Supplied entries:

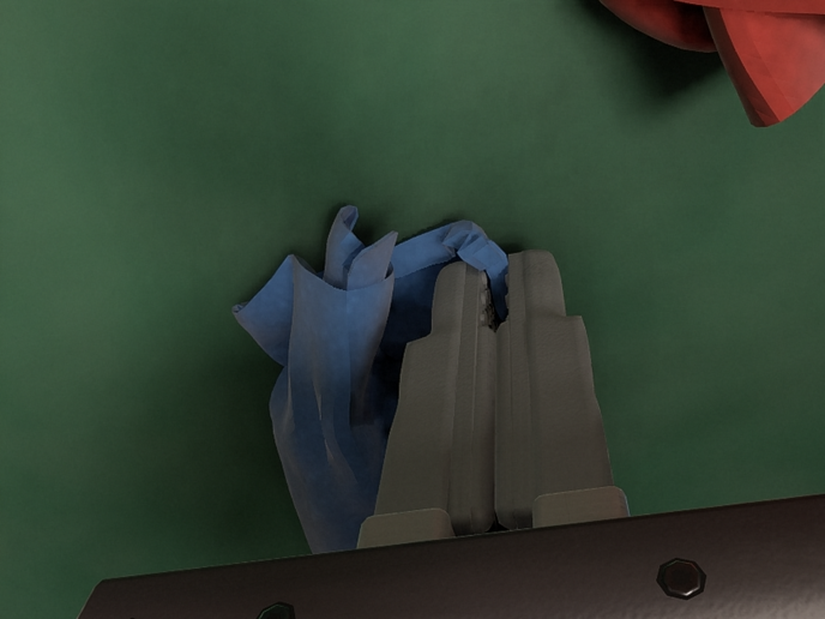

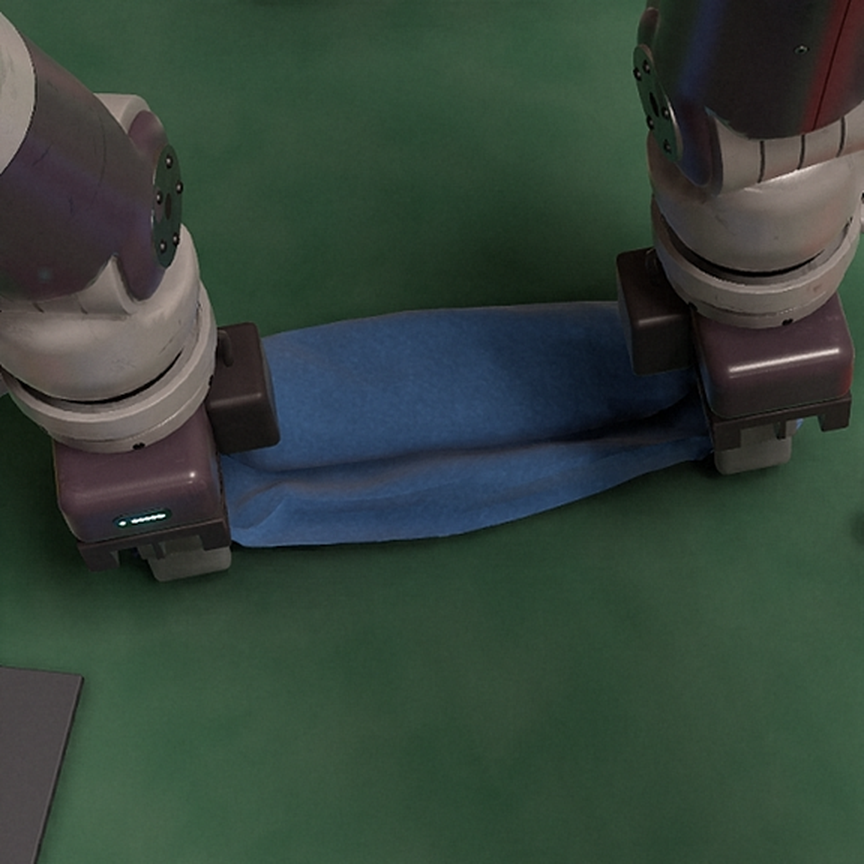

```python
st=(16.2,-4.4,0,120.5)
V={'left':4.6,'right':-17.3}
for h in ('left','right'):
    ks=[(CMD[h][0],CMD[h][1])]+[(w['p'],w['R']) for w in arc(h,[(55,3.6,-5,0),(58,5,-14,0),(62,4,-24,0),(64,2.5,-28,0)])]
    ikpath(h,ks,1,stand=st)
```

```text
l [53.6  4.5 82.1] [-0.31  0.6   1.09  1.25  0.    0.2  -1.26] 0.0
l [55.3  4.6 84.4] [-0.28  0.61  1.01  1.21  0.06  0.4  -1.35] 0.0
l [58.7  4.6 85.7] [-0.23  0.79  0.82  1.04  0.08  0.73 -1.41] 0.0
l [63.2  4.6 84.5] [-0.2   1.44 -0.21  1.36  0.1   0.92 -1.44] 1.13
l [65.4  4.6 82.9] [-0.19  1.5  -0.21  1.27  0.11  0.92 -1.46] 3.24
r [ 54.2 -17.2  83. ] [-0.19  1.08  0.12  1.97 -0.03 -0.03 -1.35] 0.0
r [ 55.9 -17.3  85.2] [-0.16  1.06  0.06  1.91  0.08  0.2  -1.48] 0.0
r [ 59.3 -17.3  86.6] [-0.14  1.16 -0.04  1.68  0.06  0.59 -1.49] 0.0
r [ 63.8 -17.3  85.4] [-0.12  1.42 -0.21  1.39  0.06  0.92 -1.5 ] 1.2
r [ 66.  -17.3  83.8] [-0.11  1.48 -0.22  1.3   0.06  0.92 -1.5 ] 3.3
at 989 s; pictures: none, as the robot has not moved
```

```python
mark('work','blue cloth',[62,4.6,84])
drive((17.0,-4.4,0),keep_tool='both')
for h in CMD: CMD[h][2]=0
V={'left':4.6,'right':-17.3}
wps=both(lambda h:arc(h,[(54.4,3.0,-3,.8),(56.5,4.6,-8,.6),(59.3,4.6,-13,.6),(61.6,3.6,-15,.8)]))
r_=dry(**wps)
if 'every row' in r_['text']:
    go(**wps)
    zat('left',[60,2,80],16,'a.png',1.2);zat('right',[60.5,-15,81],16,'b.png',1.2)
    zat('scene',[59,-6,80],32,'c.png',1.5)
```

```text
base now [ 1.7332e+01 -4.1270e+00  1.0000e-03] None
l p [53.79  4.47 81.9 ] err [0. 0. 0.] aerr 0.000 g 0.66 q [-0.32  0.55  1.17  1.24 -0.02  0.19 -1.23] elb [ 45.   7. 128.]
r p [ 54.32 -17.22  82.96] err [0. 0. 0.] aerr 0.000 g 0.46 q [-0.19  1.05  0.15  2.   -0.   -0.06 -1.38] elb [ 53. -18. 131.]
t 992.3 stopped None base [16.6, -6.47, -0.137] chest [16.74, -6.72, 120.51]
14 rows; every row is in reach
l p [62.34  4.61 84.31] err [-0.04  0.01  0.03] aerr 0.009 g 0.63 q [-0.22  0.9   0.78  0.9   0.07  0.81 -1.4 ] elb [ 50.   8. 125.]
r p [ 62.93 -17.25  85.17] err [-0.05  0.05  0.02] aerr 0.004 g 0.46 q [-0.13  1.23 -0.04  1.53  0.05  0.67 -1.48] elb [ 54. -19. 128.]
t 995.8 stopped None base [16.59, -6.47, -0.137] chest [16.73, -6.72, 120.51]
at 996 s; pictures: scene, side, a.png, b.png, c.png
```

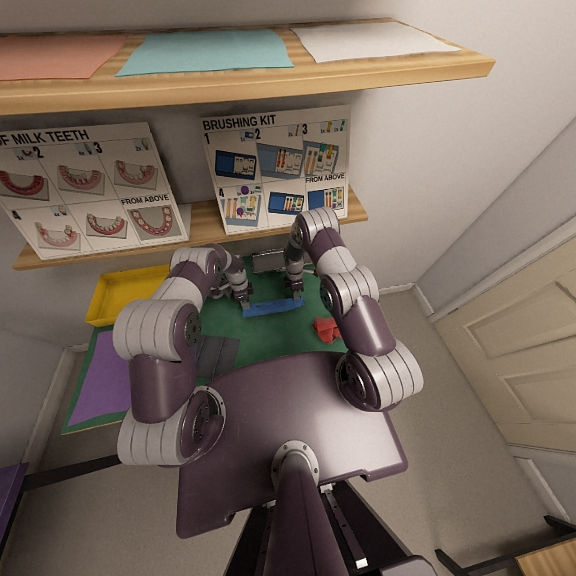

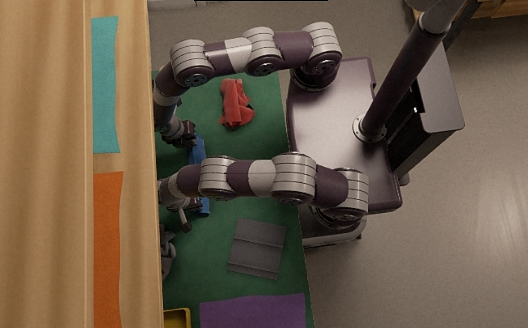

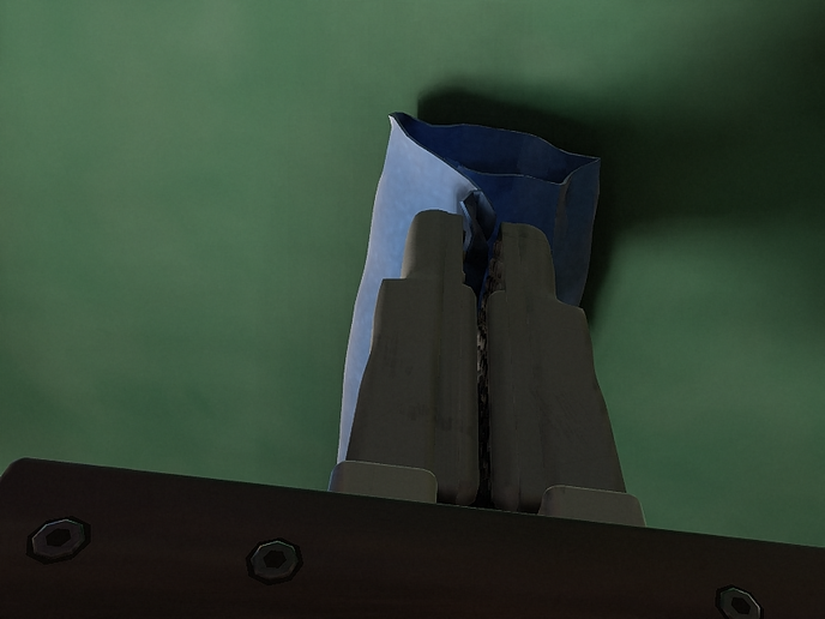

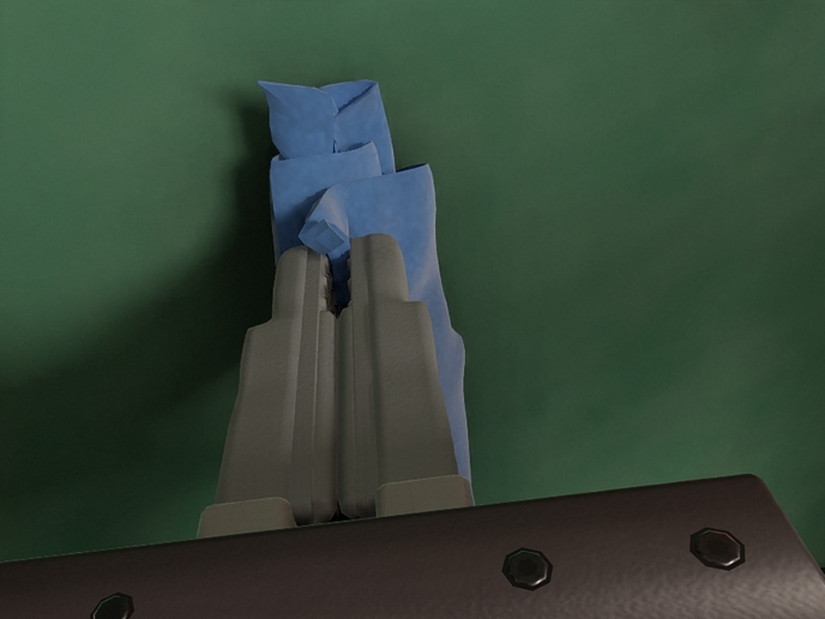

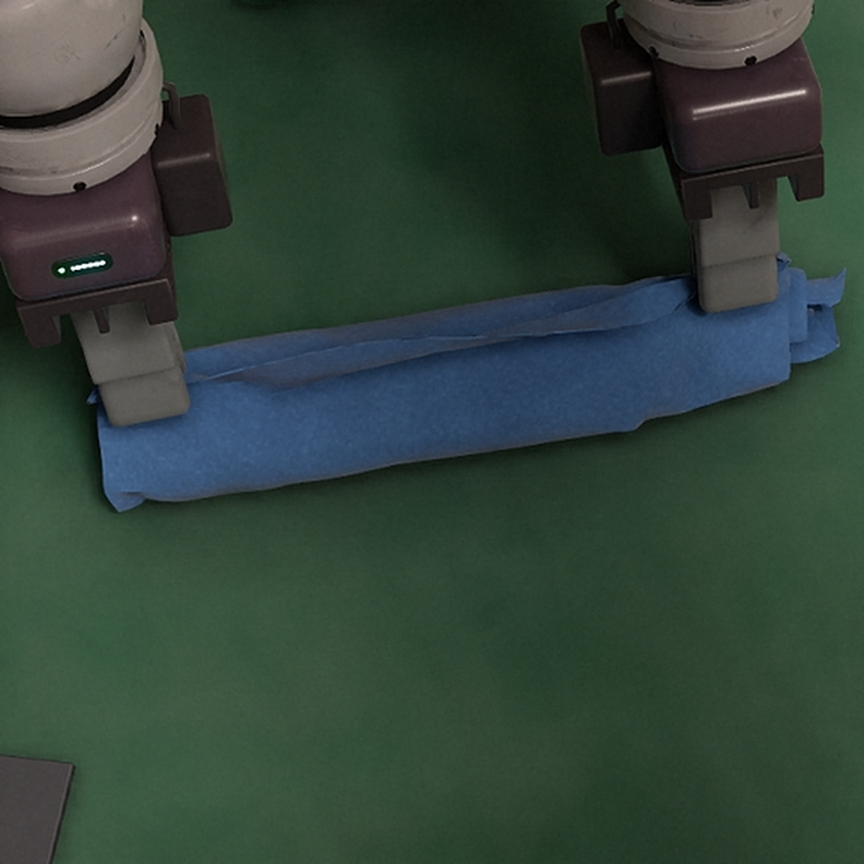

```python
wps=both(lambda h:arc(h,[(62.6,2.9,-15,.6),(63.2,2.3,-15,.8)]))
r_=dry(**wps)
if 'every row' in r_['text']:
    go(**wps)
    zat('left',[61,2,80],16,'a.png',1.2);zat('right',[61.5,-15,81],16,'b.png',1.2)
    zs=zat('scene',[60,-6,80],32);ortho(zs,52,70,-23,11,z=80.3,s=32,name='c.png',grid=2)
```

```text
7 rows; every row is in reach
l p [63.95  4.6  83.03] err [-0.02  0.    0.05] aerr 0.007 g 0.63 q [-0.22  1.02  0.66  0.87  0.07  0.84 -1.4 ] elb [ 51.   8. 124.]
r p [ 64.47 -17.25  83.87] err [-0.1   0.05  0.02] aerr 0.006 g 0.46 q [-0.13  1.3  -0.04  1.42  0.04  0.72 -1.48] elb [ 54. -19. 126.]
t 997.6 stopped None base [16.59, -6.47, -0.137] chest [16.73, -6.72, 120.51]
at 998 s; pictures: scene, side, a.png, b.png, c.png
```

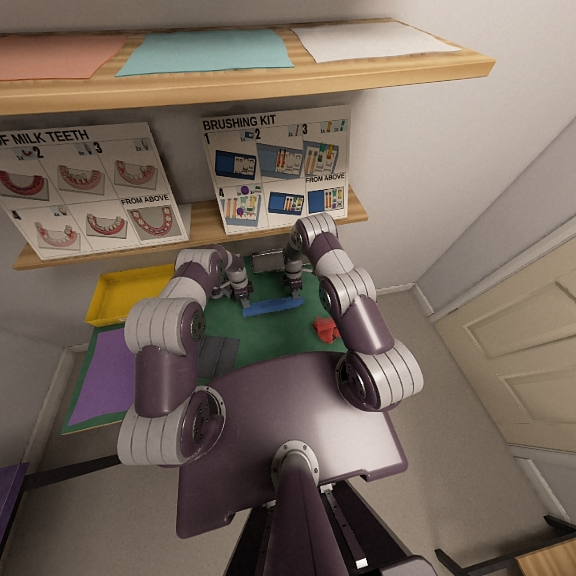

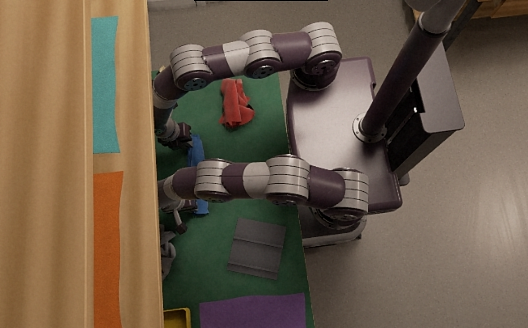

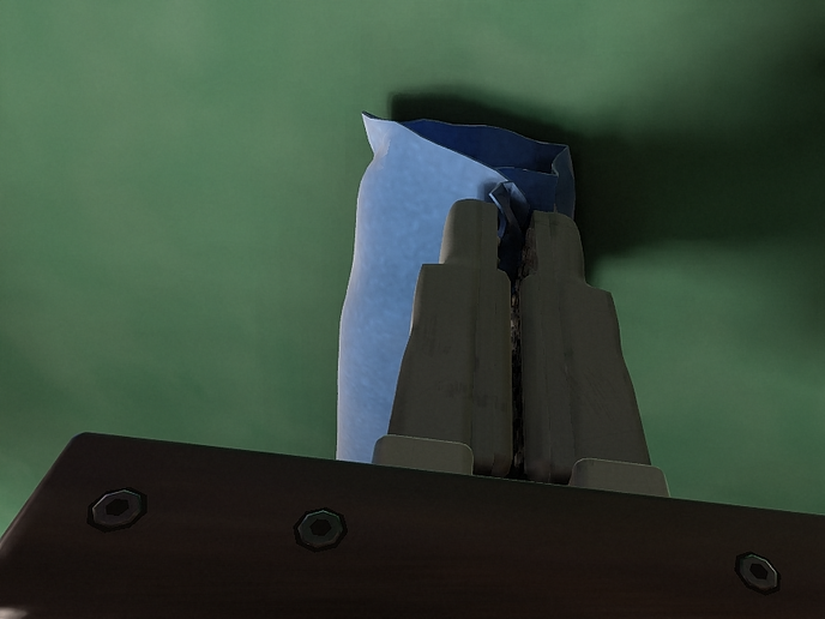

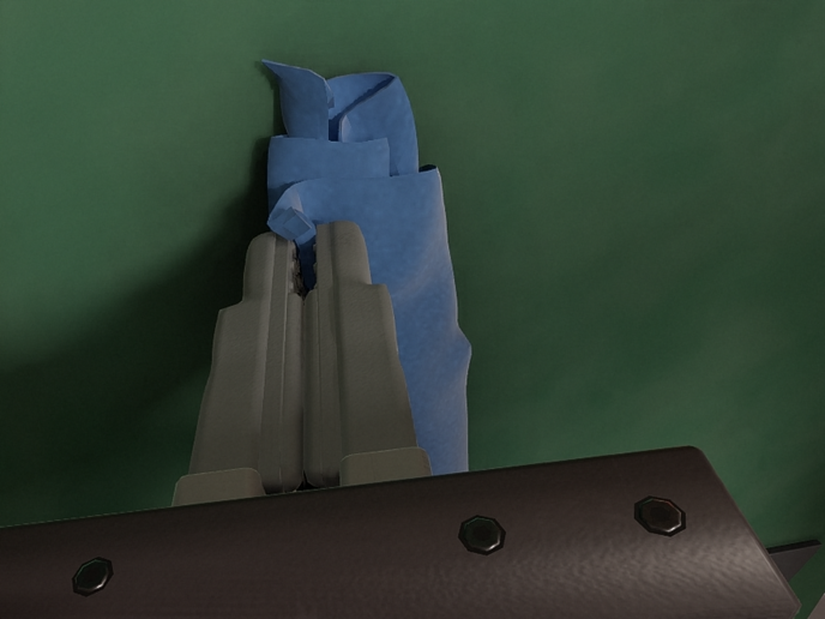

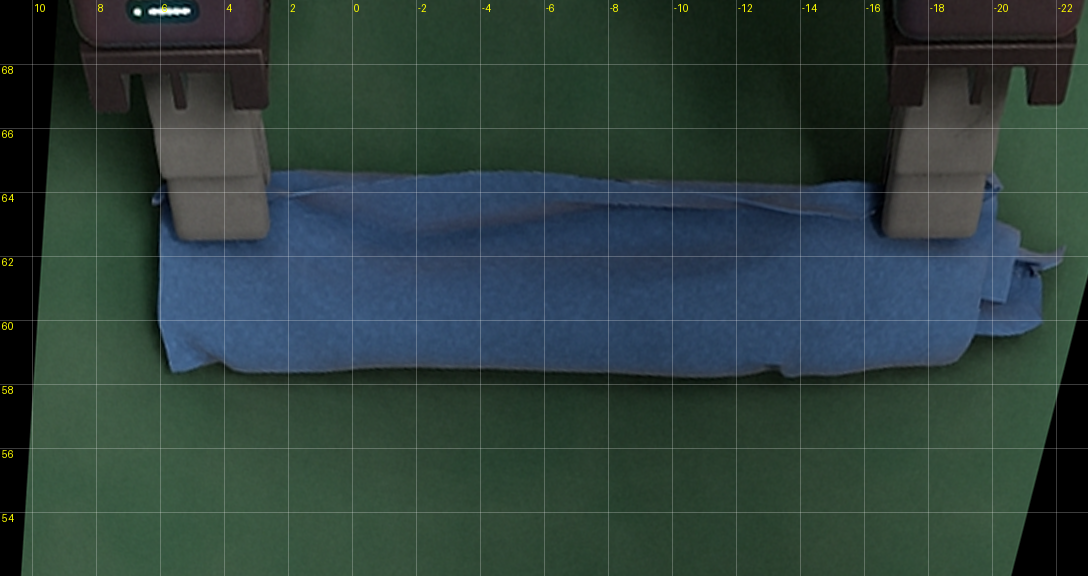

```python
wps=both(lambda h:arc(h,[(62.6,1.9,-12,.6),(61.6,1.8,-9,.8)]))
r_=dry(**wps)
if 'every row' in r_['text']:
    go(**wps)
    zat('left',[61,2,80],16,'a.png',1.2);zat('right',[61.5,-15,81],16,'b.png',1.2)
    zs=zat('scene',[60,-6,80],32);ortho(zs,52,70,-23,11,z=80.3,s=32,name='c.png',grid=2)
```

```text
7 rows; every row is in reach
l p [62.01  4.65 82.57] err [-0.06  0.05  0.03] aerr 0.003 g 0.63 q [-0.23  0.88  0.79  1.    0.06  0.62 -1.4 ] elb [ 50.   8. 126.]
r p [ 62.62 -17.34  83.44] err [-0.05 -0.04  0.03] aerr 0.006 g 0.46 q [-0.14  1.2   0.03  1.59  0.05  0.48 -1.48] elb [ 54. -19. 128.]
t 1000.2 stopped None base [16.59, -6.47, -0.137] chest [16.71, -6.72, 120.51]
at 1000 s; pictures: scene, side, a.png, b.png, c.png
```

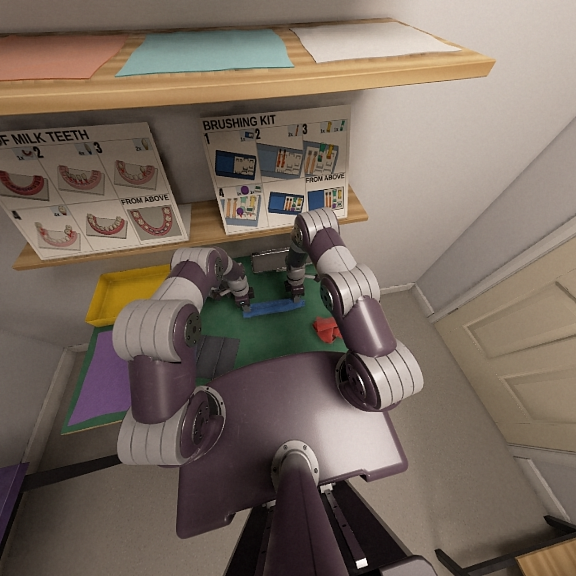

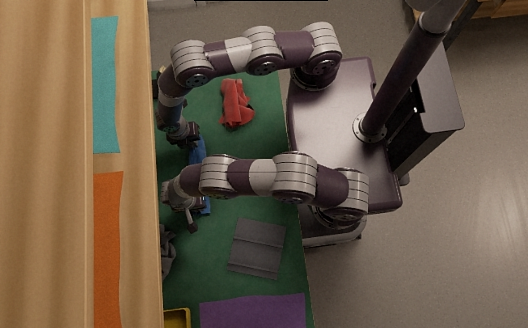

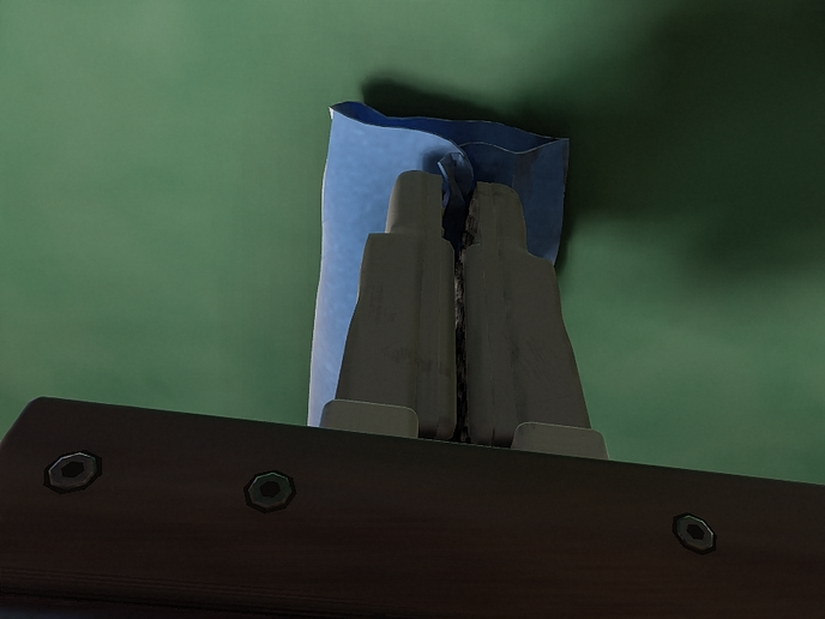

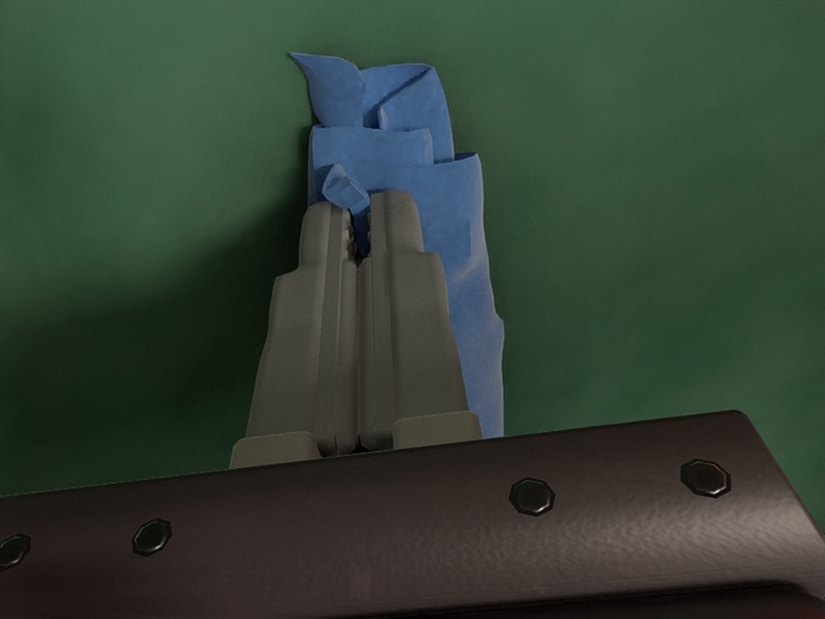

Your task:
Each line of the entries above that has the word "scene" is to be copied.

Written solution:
    zat('scene',[59,-6,80],32,'c.png',1.5)
at 996 s; pictures: scene, side, a.png, b.png, c.png
    zs=zat('scene',[60,-6,80],32);ortho(zs,52,70,-23,11,z=80.3,s=32,name='c.png',grid=2)
at 998 s; pictures: scene, side, a.png, b.png, c.png
    zs=zat('scene',[60,-6,80],32);ortho(zs,52,70,-23,11,z=80.3,s=32,name='c.png',grid=2)
at 1000 s; pictures: scene, side, a.png, b.png, c.png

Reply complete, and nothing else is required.